China was hit last week with what must now be an all-too-familiar set of sanctions from the United States. On August 23, 42 more Chinese and Hong Kong companies were put on the “Entity List” of the United States Bureau of Industry and Security (BIS) for violating regulations that prevent dual-use technologies from reaching Russia as it prosecutes its war against Ukraine.
The Entity List prevents listed entities from selling sensitive U.S. technology to countries, persons, and organizations deemed harmful to the national security and interests of the United States without having met rigorous licensing requirements. Listed entities may not export, reexport, or transfer the designated technological items under consideration without the license.
The Entity List first came into being in 1997. Originally, the list was specifically intended to make public any entities – be they companies, individuals, or organizations – that might be engaging in activities that could assist in the development of weapons of mass destruction. Over time, the scope of the list has broadened, and it now covers entities that are involved in activities that more broadly go against U.S. national security and U.S. foreign policy. In turn, the number of China- and Hong Kong-based companies on the Entity List has skyrocketed – the Biden administration alone has added almost 400 Chinese companies to the list.
In recent years, the Entity List has had the curious effect of demonstrating the ever-increasing degree to which China now uses Hong Kong not only as a base of company registration but also as a platform for exporting goods made on the mainland. Hong Kong is generally perceived as a safer business environment than mainland China. It has its own customs border separate from the mainland, and even where those two borders meet, it is treated as an international border, despite Hong Kong being under Chinese sovereignty.
For those who know Hong Kong, many of the addresses and districts of these sanctioned companies are familiar, and feel benign. As one of the most densely populated cities in the world, Hong Kong business, commercial, residential, and government facilities sit on top of one another, exuding a feeling much like Manhattan.

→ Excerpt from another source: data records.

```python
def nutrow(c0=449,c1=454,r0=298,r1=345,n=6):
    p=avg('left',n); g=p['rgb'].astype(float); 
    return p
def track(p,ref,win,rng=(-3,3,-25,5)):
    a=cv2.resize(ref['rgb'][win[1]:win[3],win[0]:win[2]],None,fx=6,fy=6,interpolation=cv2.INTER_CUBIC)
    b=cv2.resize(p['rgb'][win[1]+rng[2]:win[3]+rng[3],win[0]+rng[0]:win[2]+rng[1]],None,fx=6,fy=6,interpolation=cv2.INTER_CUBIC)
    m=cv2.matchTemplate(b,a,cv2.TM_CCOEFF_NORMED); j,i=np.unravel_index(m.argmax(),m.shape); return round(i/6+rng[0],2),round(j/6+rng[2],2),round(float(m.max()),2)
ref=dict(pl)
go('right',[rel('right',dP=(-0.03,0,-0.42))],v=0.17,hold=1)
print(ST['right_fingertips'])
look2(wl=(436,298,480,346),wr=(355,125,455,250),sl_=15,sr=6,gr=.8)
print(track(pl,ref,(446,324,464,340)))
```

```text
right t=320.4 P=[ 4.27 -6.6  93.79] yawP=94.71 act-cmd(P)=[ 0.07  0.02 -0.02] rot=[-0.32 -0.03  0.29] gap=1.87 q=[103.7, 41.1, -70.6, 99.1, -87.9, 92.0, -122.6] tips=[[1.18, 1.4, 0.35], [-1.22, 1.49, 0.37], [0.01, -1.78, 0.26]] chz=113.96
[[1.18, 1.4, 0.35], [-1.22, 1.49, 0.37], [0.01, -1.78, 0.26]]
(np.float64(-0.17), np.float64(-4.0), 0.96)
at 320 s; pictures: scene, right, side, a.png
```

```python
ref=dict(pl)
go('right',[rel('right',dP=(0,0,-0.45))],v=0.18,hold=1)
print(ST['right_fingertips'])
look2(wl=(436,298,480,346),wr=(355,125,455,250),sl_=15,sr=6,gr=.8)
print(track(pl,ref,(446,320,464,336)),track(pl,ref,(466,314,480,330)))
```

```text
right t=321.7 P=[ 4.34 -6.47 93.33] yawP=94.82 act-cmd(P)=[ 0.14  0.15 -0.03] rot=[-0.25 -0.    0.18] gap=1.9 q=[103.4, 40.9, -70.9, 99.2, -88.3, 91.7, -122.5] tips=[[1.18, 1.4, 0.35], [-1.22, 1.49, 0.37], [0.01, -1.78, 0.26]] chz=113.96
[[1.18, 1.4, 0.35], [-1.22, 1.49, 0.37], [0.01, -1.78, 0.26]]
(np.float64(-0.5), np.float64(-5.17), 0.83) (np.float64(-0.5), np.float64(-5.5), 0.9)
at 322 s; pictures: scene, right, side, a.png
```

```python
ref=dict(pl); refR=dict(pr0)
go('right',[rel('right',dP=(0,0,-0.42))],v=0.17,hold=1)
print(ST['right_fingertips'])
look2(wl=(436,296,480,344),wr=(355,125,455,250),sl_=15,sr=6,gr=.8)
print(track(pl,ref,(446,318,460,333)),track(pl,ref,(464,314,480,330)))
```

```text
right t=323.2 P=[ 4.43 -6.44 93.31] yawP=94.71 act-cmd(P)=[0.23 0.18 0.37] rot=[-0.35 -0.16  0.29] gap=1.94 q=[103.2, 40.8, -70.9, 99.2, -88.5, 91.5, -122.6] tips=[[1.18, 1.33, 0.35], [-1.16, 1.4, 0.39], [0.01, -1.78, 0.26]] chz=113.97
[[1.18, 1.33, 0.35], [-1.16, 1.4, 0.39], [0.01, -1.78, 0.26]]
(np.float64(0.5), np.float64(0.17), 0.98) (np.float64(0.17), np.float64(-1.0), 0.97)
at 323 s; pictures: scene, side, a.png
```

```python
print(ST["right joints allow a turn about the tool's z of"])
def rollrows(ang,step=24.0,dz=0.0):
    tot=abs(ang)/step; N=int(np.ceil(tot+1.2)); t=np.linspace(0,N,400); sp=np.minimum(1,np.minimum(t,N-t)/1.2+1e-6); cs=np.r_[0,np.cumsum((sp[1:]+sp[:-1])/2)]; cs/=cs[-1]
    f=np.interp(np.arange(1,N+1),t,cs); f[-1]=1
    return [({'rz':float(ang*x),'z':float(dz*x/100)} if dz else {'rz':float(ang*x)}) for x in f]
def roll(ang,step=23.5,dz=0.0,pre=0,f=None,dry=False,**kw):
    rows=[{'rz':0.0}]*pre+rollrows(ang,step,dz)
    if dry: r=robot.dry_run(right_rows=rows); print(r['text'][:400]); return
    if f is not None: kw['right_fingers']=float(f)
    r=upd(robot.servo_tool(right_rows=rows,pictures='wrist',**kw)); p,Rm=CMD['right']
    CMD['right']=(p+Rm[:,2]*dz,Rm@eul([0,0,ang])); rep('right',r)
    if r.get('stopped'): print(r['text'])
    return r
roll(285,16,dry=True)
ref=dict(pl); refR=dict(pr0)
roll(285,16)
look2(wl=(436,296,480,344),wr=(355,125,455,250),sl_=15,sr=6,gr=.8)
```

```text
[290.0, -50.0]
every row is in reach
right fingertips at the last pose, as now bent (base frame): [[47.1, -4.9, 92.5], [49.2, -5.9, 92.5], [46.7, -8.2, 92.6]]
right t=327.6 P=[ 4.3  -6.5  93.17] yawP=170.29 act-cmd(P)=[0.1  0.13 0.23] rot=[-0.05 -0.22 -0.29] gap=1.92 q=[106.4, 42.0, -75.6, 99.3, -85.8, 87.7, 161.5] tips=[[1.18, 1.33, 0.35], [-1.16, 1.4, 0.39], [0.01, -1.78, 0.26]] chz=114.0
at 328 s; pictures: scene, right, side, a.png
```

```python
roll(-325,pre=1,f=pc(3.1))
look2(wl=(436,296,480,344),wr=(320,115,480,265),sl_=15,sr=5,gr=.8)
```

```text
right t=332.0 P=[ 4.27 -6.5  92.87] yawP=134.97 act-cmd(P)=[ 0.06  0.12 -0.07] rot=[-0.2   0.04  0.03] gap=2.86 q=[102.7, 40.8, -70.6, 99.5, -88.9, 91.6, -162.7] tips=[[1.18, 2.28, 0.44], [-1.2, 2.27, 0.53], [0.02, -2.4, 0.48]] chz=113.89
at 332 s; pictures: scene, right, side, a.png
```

Take the case of Midas Lighting Company in Hong Kong. Its offices and a warehouse are in Kowloon, across Victoria Bay from Hong Kong Island. A 500 meter walk away sits the largest taxpayer in Hong Kong, the prestigious Hong Kong Jockey Club, a bastion of former British colonialism if ever there was one. Its fame, though, rests on its philanthropy, both in Hong Kong and abroad; its Charities Trust is one of the world’s ten top charity donors. Yet just down the street, Midas Lighting is purportedly engaged in the sale or transfer of key U.S. technology which may be being used by the Russian Army in its invasion of Ukraine.
Although the odds of two such vastly different entities sharing a neighborhood might seem low, in fact many of the companies on the Entities List are small businesses with just a few employees. This makes them vulnerable to unintentionally transferring technology to bad actors. Several of the new batch of companies are distributors, not manufacturers themselves. Many sell online.
The BIS, however, does not necessarily take this into account. The most pervasive aspect of the Entity List lies in its jurisdictional scope. The designated entity may have only unintentionally sold or transferred a product in a way that jeopardizes U.S. security and interests, but nonetheless still ends up on the list. In other words, the BIS’s determination is not concerned with intent nearly as much as it is with practice. This approach puts the burden on a company such as Midas Lighting to ensure that nothing leaving its warehouses in Hong Kong or mainland China ends up supporting the Russian war effort. The entire supply chain is therefore vulnerable.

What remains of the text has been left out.